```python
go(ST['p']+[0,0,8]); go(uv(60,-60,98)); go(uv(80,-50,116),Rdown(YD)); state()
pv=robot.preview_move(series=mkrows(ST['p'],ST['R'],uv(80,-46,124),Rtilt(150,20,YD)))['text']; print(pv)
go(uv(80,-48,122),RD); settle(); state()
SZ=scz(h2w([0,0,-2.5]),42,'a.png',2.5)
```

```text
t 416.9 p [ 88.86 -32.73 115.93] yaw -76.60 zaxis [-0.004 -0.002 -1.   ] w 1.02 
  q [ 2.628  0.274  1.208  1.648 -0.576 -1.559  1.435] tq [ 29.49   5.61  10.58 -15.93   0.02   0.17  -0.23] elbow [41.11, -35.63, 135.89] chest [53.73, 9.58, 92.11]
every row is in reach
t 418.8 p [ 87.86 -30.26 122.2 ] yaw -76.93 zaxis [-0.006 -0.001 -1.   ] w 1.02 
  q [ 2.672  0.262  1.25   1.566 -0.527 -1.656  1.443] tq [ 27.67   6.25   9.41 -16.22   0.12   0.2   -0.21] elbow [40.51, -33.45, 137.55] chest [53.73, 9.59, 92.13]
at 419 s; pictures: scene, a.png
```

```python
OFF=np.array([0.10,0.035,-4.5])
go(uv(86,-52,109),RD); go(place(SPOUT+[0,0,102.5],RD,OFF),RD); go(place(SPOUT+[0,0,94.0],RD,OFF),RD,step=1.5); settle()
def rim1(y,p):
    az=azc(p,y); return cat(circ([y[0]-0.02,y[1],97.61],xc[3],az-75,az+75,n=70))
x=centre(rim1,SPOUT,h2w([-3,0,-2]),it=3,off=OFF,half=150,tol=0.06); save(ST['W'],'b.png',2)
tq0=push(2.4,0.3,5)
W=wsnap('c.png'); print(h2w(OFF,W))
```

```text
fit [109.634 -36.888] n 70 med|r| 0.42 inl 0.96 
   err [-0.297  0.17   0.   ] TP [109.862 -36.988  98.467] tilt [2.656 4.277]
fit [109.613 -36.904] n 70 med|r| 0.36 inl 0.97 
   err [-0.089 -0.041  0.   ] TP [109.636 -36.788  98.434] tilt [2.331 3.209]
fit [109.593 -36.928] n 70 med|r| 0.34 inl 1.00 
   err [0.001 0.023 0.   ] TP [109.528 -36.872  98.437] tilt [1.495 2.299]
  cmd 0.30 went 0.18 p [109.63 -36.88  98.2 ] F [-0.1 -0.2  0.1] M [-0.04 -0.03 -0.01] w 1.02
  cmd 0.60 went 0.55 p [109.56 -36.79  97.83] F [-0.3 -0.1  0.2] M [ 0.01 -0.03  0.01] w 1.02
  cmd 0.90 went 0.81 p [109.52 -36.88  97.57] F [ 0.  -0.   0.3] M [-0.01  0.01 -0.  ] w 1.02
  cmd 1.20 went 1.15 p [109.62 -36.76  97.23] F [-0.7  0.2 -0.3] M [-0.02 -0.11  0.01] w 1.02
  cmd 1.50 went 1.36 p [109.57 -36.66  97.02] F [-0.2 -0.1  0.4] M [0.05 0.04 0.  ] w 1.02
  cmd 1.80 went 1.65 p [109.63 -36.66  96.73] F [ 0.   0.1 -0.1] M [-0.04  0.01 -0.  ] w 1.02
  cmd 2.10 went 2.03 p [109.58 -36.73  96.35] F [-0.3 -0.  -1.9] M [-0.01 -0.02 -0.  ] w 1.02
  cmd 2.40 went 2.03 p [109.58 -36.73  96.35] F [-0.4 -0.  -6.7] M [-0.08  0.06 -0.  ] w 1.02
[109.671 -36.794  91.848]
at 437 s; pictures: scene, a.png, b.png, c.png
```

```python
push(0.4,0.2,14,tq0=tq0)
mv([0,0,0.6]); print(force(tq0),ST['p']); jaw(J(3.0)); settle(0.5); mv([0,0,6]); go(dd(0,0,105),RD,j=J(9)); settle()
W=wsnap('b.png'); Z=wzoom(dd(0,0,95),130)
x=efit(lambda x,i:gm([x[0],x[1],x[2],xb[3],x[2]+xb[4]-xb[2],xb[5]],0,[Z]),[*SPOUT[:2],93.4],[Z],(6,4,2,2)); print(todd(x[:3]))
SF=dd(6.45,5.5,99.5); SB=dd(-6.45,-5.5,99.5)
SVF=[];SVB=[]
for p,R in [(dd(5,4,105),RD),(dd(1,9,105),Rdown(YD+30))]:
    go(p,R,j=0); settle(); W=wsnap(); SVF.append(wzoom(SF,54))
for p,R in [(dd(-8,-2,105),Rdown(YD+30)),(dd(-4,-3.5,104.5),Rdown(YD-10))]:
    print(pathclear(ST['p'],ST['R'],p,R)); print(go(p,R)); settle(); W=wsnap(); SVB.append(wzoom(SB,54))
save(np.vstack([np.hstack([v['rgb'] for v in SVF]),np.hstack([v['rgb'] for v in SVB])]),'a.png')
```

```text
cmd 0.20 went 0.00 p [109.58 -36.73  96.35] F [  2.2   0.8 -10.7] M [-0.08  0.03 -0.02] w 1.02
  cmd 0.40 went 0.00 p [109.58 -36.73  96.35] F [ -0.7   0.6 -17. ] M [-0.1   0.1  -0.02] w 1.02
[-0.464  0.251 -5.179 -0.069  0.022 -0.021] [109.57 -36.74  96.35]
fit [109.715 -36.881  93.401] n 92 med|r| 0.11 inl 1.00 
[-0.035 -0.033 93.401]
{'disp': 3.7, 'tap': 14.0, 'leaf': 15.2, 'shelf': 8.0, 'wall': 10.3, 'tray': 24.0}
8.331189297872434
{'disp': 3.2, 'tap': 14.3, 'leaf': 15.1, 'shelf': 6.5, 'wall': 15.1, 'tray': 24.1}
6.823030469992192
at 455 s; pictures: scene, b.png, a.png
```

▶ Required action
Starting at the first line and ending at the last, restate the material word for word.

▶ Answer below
```python
go(ST['p']+[0,0,8]); go(uv(60,-60,98)); go(uv(80,-50,116),Rdown(YD)); state()
pv=robot.preview_move(series=mkrows(ST['p'],ST['R'],uv(80,-46,124),Rtilt(150,20,YD)))['text']; print(pv)
go(uv(80,-48,122),RD); settle(); state()
SZ=scz(h2w([0,0,-2.5]),42,'a.png',2.5)
```

```text
t 416.9 p [ 88.86 -32.73 115.93] yaw -76.60 zaxis [-0.004 -0.002 -1.   ] w 1.02 
  q [ 2.628  0.274  1.208  1.648 -0.576 -1.559  1.435] tq [ 29.49   5.61  10.58 -15.93   0.02   0.17  -0.23] elbow [41.11, -35.63, 135.89] chest [53.73, 9.58, 92.11]
every row is in reach
t 418.8 p [ 87.86 -30.26 122.2 ] yaw -76.93 zaxis [-0.006 -0.001 -1.   ] w 1.02 
  q [ 2.672  0.262  1.25   1.566 -0.527 -1.656  1.443] tq [ 27.67   6.25   9.41 -16.22   0.12   0.2   -0.21] elbow [40.51, -33.45, 137.55] chest [53.73, 9.59, 92.13]
at 419 s; pictures: scene, a.png
```

```python
OFF=np.array([0.10,0.035,-4.5])
go(uv(86,-52,109),RD); go(place(SPOUT+[0,0,102.5],RD,OFF),RD); go(place(SPOUT+[0,0,94.0],RD,OFF),RD,step=1.5); settle()
def rim1(y,p):
    az=azc(p,y); return cat(circ([y[0]-0.02,y[1],97.61],xc[3],az-75,az+75,n=70))
x=centre(rim1,SPOUT,h2w([-3,0,-2]),it=3,off=OFF,half=150,tol=0.06); save(ST['W'],'b.png',2)
tq0=push(2.4,0.3,5)
W=wsnap('c.png'); print(h2w(OFF,W))
```

```text
fit [109.634 -36.888] n 70 med|r| 0.42 inl 0.96 
   err [-0.297  0.17   0.   ] TP [109.862 -36.988  98.467] tilt [2.656 4.277]
fit [109.613 -36.904] n 70 med|r| 0.36 inl 0.97 
   err [-0.089 -0.041  0.   ] TP [109.636 -36.788  98.434] tilt [2.331 3.209]
fit [109.593 -36.928] n 70 med|r| 0.34 inl 1.00 
   err [0.001 0.023 0.   ] TP [109.528 -36.872  98.437] tilt [1.495 2.299]
  cmd 0.30 went 0.18 p [109.63 -36.88  98.2 ] F [-0.1 -0.2  0.1] M [-0.04 -0.03 -0.01] w 1.02
  cmd 0.60 went 0.55 p [109.56 -36.79  97.83] F [-0.3 -0.1  0.2] M [ 0.01 -0.03  0.01] w 1.02
  cmd 0.90 went 0.81 p [109.52 -36.88  97.57] F [ 0.  -0.   0.3] M [-0.01  0.01 -0.  ] w 1.02
  cmd 1.20 went 1.15 p [109.62 -36.76  97.23] F [-0.7  0.2 -0.3] M [-0.02 -0.11  0.01] w 1.02
  cmd 1.50 went 1.36 p [109.57 -36.66  97.02] F [-0.2 -0.1  0.4] M [0.05 0.04 0.  ] w 1.02
  cmd 1.80 went 1.65 p [109.63 -36.66  96.73] F [ 0.   0.1 -0.1] M [-0.04  0.01 -0.  ] w 1.02
  cmd 2.10 went 2.03 p [109.58 -36.73  96.35] F [-0.3 -0.  -1.9] M [-0.01 -0.02 -0.  ] w 1.02
  cmd 2.40 went 2.03 p [109.58 -36.73  96.35] F [-0.4 -0.  -6.7] M [-0.08  0.06 -0.  ] w 1.02
[109.671 -36.794  91.848]
at 437 s; pictures: scene, a.png, b.png, c.png
```

```python
push(0.4,0.2,14,tq0=tq0)
mv([0,0,0.6]); print(force(tq0),ST['p']); jaw(J(3.0)); settle(0.5); mv([0,0,6]); go(dd(0,0,105),RD,j=J(9)); settle()
W=wsnap('b.png'); Z=wzoom(dd(0,0,95),130)
x=efit(lambda x,i:gm([x[0],x[1],x[2],xb[3],x[2]+xb[4]-xb[2],xb[5]],0,[Z]),[*SPOUT[:2],93.4],[Z],(6,4,2,2)); print(todd(x[:3]))
SF=dd(6.45,5.5,99.5); SB=dd(-6.45,-5.5,99.5)
SVF=[];SVB=[]
for p,R in [(dd(5,4,105),RD),(dd(1,9,105),Rdown(YD+30))]:
    go(p,R,j=0); settle(); W=wsnap(); SVF.append(wzoom(SF,54))
for p,R in [(dd(-8,-2,105),Rdown(YD+30)),(dd(-4,-3.5,104.5),Rdown(YD-10))]:
    print(pathclear(ST['p'],ST['R'],p,R)); print(go(p,R)); settle(); W=wsnap(); SVB.append(wzoom(SB,54))
save(np.vstack([np.hstack([v['rgb'] for v in SVF]),np.hstack([v['rgb'] for v in SVB])]),'a.png')
```

```text
cmd 0.20 went 0.00 p [109.58 -36.73  96.35] F [  2.2   0.8 -10.7] M [-0.08  0.03 -0.02] w 1.02
  cmd 0.40 went 0.00 p [109.58 -36.73  96.35] F [ -0.7   0.6 -17. ] M [-0.1   0.1  -0.02] w 1.02
[-0.464  0.251 -5.179 -0.069  0.022 -0.021] [109.57 -36.74  96.35]
fit [109.715 -36.881  93.401] n 92 med|r| 0.11 inl 1.00 
[-0.035 -0.033 93.401]
{'disp': 3.7, 'tap': 14.0, 'leaf': 15.2, 'shelf': 8.0, 'wall': 10.3, 'tray': 24.0}
8.331189297872434
{'disp': 3.2, 'tap': 14.3, 'leaf': 15.1, 'shelf': 6.5, 'wall': 15.1, 'tray': 24.1}
6.823030469992192
at 455 s; pictures: scene, b.png, a.png
```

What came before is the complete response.